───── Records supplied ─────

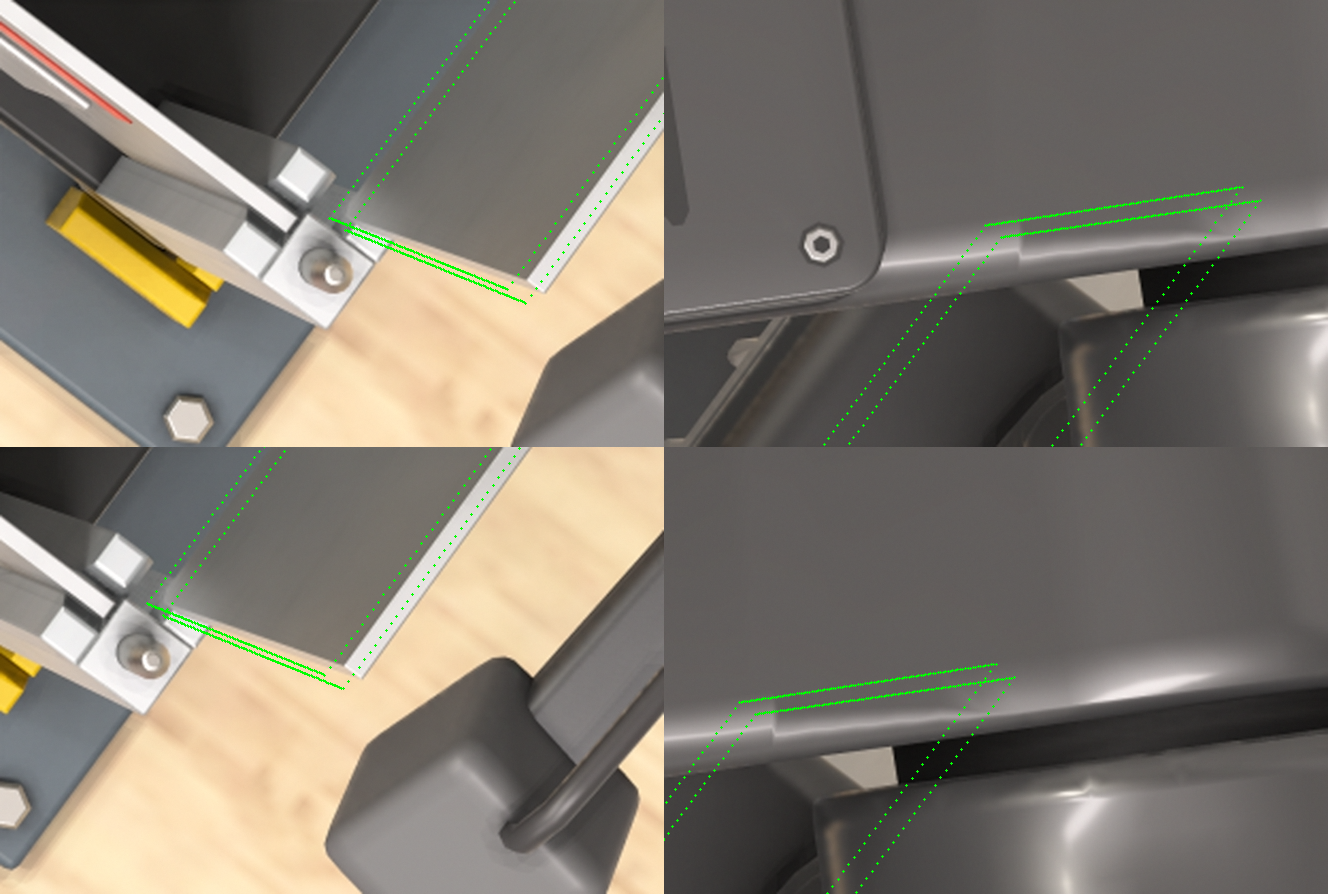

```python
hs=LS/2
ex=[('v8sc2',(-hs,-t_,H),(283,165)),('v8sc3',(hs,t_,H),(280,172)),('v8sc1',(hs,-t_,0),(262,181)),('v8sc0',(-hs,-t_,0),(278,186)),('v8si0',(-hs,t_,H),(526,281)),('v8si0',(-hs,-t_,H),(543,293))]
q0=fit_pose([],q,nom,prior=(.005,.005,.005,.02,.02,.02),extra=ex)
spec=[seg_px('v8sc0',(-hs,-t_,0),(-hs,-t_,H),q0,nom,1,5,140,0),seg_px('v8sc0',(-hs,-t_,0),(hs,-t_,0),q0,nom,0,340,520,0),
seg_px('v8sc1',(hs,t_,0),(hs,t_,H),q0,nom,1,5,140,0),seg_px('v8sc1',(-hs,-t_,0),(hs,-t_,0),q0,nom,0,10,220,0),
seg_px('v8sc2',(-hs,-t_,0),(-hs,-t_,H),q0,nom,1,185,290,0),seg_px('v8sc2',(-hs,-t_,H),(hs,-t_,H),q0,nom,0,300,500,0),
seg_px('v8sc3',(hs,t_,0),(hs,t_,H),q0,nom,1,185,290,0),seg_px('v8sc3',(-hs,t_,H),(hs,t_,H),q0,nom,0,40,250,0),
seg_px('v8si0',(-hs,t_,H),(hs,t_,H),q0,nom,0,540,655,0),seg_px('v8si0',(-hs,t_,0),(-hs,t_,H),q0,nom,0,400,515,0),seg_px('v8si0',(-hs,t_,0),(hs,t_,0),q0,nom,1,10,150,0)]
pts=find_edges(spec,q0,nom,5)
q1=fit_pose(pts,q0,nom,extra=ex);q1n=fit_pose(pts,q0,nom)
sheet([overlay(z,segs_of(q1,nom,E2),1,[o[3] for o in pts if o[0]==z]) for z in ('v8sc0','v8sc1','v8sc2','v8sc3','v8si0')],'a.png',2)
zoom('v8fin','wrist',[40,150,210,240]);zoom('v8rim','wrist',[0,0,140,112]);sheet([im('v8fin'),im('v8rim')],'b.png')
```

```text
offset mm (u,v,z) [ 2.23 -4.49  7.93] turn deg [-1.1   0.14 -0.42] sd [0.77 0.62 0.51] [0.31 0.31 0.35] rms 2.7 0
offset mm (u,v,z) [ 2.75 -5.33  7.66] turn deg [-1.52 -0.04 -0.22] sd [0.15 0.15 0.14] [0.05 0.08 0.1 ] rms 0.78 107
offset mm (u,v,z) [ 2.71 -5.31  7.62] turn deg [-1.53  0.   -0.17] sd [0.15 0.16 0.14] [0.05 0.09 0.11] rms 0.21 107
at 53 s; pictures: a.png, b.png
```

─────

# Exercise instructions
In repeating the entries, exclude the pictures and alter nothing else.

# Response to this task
```python
hs=LS/2
ex=[('v8sc2',(-hs,-t_,H),(283,165)),('v8sc3',(hs,t_,H),(280,172)),('v8sc1',(hs,-t_,0),(262,181)),('v8sc0',(-hs,-t_,0),(278,186)),('v8si0',(-hs,t_,H),(526,281)),('v8si0',(-hs,-t_,H),(543,293))]
q0=fit_pose([],q,nom,prior=(.005,.005,.005,.02,.02,.02),extra=ex)
spec=[seg_px('v8sc0',(-hs,-t_,0),(-hs,-t_,H),q0,nom,1,5,140,0),seg_px('v8sc0',(-hs,-t_,0),(hs,-t_,0),q0,nom,0,340,520,0),
seg_px('v8sc1',(hs,t_,0),(hs,t_,H),q0,nom,1,5,140,0),seg_px('v8sc1',(-hs,-t_,0),(hs,-t_,0),q0,nom,0,10,220,0),
seg_px('v8sc2',(-hs,-t_,0),(-hs,-t_,H),q0,nom,1,185,290,0),seg_px('v8sc2',(-hs,-t_,H),(hs,-t_,H),q0,nom,0,300,500,0),
seg_px('v8sc3',(hs,t_,0),(hs,t_,H),q0,nom,1,185,290,0),seg_px('v8sc3',(-hs,t_,H),(hs,t_,H),q0,nom,0,40,250,0),
seg_px('v8si0',(-hs,t_,H),(hs,t_,H),q0,nom,0,540,655,0),seg_px('v8si0',(-hs,t_,0),(-hs,t_,H),q0,nom,0,400,515,0),seg_px('v8si0',(-hs,t_,0),(hs,t_,0),q0,nom,1,10,150,0)]
pts=find_edges(spec,q0,nom,5)
q1=fit_pose(pts,q0,nom,extra=ex);q1n=fit_pose(pts,q0,nom)
sheet([overlay(z,segs_of(q1,nom,E2),1,[o[3] for o in pts if o[0]==z]) for z in ('v8sc0','v8sc1','v8sc2','v8sc3','v8si0')],'a.png',2)
zoom('v8fin','wrist',[40,150,210,240]);zoom('v8rim','wrist',[0,0,140,112]);sheet([im('v8fin'),im('v8rim')],'b.png')
```

```text
offset mm (u,v,z) [ 2.23 -4.49  7.93] turn deg [-1.1   0.14 -0.42] sd [0.77 0.62 0.51] [0.31 0.31 0.35] rms 2.7 0
offset mm (u,v,z) [ 2.75 -5.33  7.66] turn deg [-1.52 -0.04 -0.22] sd [0.15 0.15 0.14] [0.05 0.08 0.1 ] rms 0.78 107
offset mm (u,v,z) [ 2.71 -5.31  7.62] turn deg [-1.53  0.   -0.17] sd [0.15 0.16 0.14] [0.05 0.09 0.11] rms 0.21 107
at 53 s; pictures: a.png, b.png
```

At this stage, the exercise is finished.